Sergio Ramírez
Howard Hughes, el personaje de la película El aviador de Martín Scorsese, llegó a Nicaragua en 1972, ya lejos de los esplendores de su gloria de magnate de la aviación, del cine, y de los negocios, un gran “tycoon”, como se dice en inglés. Perseguido por asuntos de impuestos en los Estados Unidos, huyó de Las Bahamas para recalar en Managua gracias a los favores de un antiguo empleado suyo en los casinos de Las Vegas, el embajador Tuner B. Shelton, que pertenecía a la intimidad del dictador Anastasio Somoza.

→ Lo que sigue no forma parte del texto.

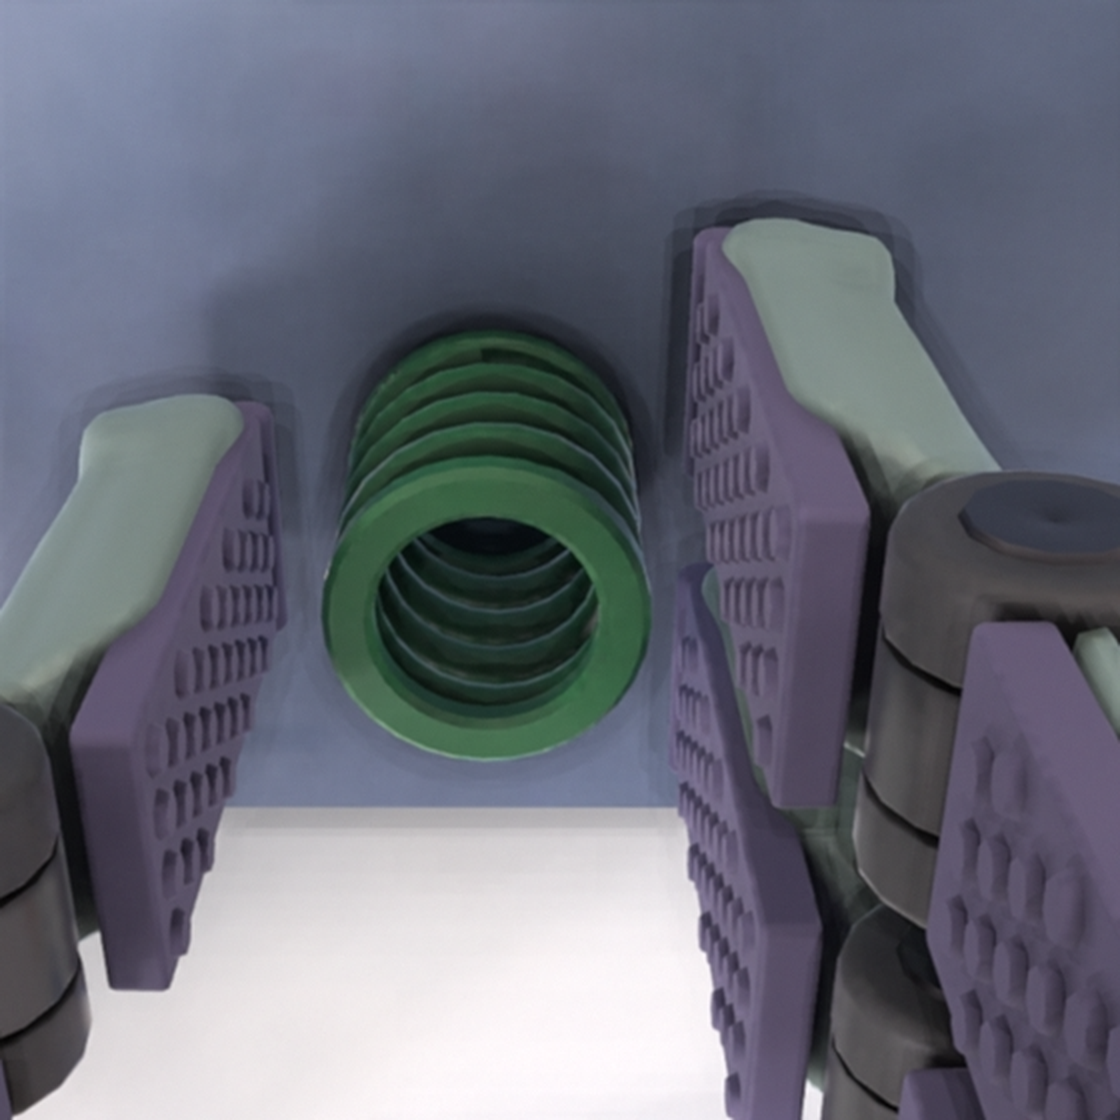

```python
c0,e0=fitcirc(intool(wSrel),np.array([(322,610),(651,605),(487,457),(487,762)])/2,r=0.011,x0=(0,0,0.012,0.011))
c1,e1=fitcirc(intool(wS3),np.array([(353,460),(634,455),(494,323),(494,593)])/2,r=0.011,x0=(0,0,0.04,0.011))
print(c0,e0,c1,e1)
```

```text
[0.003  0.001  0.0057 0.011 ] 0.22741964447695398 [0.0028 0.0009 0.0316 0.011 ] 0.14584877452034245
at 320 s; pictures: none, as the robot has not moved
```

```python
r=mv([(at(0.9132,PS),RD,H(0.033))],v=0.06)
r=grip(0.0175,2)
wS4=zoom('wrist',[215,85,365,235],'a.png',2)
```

Para entonces, cuando el jet privado que lo trajo a Managua aterrizó en el aeropuerto Las Mercedes, era un anciano maniático, sino loco, su cerebro carcomido por la sífilis. Entre sus más visibles excentricidades estaba el no recortarse las uñas, que le crecían como garfios, ni cortarse el pelo ni la barba, de manera que, por su aspecto, imaginen a un náufrago de años en un isla desierta. Durante su segundo viaje, porque hizo dos, el primero breve, y el segundo para quedarse por varios meses, se entrevistó con Somoza a bordo de su propio avión. Luego fue a refugiarse en el séptimo piso de la pirámide del Hotel Intercontinental, para entonces del país.
Y aquí comienza la película.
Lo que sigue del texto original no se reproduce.